Она тихонько рассмеялась.

– Да, на мямлящего Цицерона посмотреть стоило. Но в целом – Публия это не вернёт.

– Что верно, то верно. Но людям бывает свойственно жаждать справедливости – или мести.

– Что толку в мести? Однажды я пыталась отомстить – Марку Целию. И с тех пор понимаю, что месть не стоит трудов.

– Значит, месть тем, кто его убил, не принесёт тебе облегчения? – спросил я осторожно, тщательно подбирая слова.

– Ни малейшего, Гордиан. И почему ты заговорил о мести? – Она глубоко вздохнула. – У моего брата хватало врагов, у которых хватало причин желать ему смерти. Я любила Публия больше всех на свете; любила таким, каким он был, и не пожелала бы изменить ни единой черты в его характере, как не пожелала бы изменить ни единой черты его лица. Но это вовсе не значит, что я любила его слепо. Я ведь не дура, Гордиан. Я прекрасно видела, что он играет с огнём и не считается ни с кем и ни с чем. И прекрасно понимала, что рано или поздно он плохо кончит. Они все играют с огнём, не считаясь ни с кем, кроме себя, и все плохо кончат – Помпей и Цезарь, Целий, Антоний, Цицерон.
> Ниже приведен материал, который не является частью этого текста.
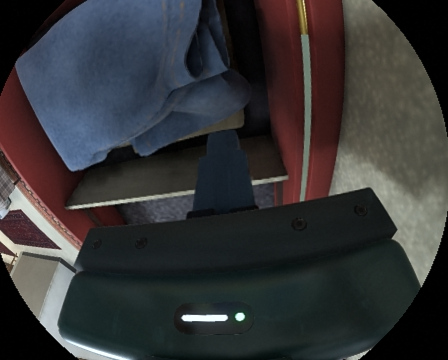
Думаю, никто из них своей смертью не умрёт – даже Цицерон. Пока Публий был одним из игроков, исход игры занимал меня; но теперь… – Она опять вздохнула. – Я просто лежу и смотрю, как эти красивые молодые люди резвятся в своё удовольствие. И даже их не вижу. Одну лишь воду – как она обдаёт их и блестит на их коже, и стекает по их телам. И как она бежит к морю – никогда не останавливаясь, никогда не возвращаясь. Прежде всё это что-то значило для меня; но что – я уже не помню.
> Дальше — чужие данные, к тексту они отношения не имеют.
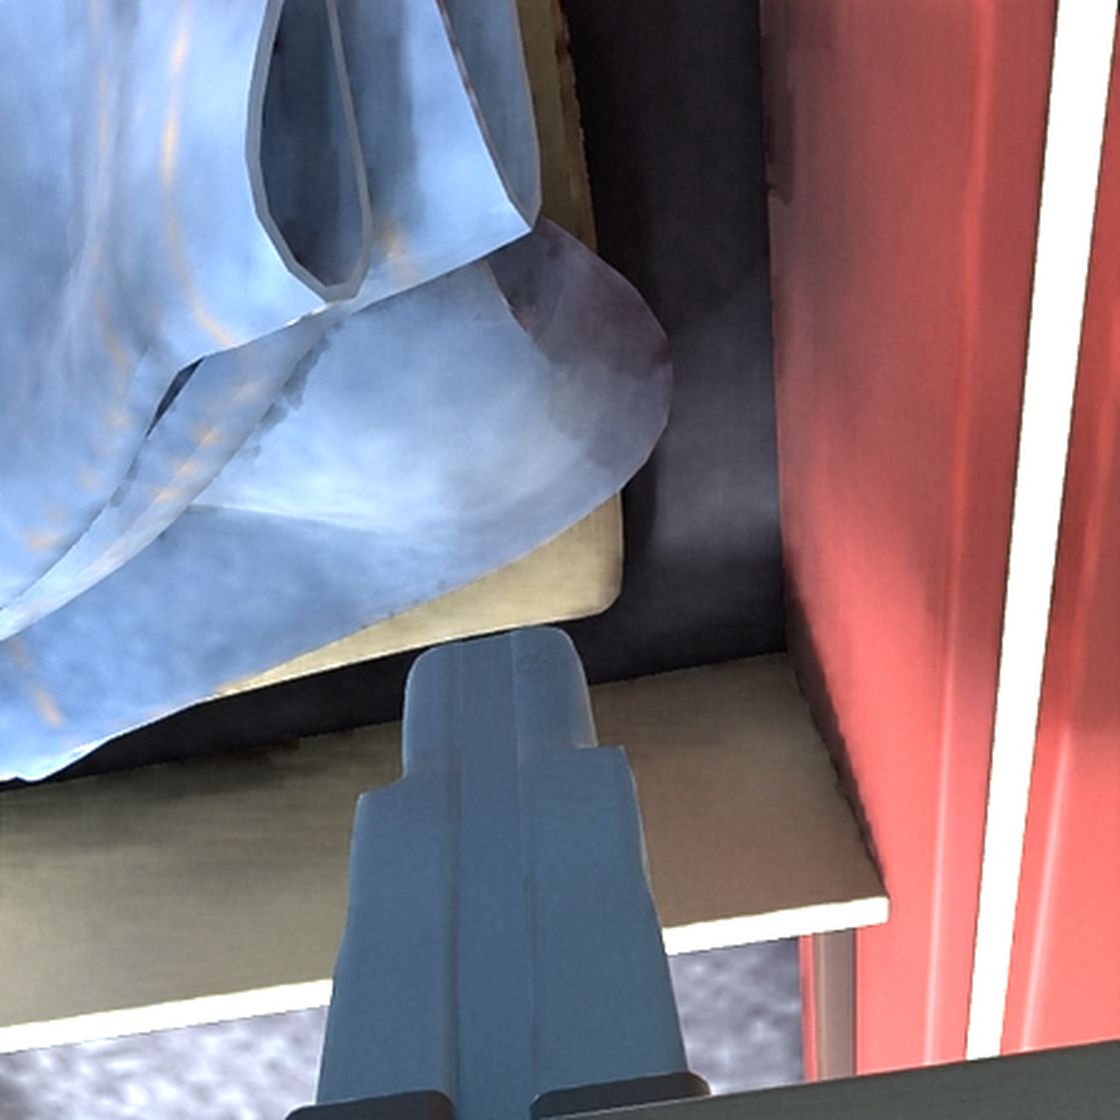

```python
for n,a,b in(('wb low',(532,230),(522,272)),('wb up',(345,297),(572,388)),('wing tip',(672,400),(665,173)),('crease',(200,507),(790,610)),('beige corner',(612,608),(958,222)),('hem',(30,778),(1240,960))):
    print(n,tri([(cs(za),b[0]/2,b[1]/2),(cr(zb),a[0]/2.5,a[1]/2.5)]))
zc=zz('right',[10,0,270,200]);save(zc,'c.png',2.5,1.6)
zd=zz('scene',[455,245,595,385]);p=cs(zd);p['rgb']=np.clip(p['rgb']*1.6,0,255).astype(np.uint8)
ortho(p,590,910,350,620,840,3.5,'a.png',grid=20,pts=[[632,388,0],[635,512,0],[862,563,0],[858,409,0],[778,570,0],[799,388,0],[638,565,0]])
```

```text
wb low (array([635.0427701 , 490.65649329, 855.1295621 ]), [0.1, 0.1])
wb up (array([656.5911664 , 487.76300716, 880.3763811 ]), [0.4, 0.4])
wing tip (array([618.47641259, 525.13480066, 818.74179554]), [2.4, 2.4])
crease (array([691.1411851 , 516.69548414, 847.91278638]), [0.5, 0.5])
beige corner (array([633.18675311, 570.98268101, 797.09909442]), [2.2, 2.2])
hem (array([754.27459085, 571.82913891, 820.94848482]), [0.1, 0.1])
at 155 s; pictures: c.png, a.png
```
– Ты так несчастна, Клодия?

– Несчастна – это слишком сильно сказано. Я почти перестала плакать, и мне больше не снится, как он умирал. – Она вымучено улыбнулась. – Я ужасно выгляжу, да?

– Вовсе нет. Ты прекрасна. Так прекрасна, что и не скажешь словами.

Её пальцы коснулись моей руки. На миг, на один лишь миг наши глаза встретились. Потом я отвёл взгляд и стал смотреть на купающихся в реке.

Поначалу я смотрел на них, как Клодия – не замечая их самих, а лишь их движения и игру света на мокрой коже. И вдруг я заметил.

– Геркулес великий!

Один из пловцов, краснолицый и голубоглазый, как раз выныривал с мячом. Мгновенное напряжение исказило его лицо – точь-в-точь как в день резни на Форуме, когда он швырнул мне под ноги жемчужное ожерелье и со своими товарищами зашагал в противоположную от моего дома сторону. А когда я, ни жив ни мёртв, вбежал к себе домой, то увидел картину разгрома и мёртвого Белбо…

– Что такое, Гордиан?

– Вон тот, с красным лицом и голубыми глазами…

– Ты что, знаешь его?

– Он один из тех бандитов, что разграбили тогда мой дом и сбросили с пьедестала статую Минервы в моём саду. И убили моего телохранителя, Белбо.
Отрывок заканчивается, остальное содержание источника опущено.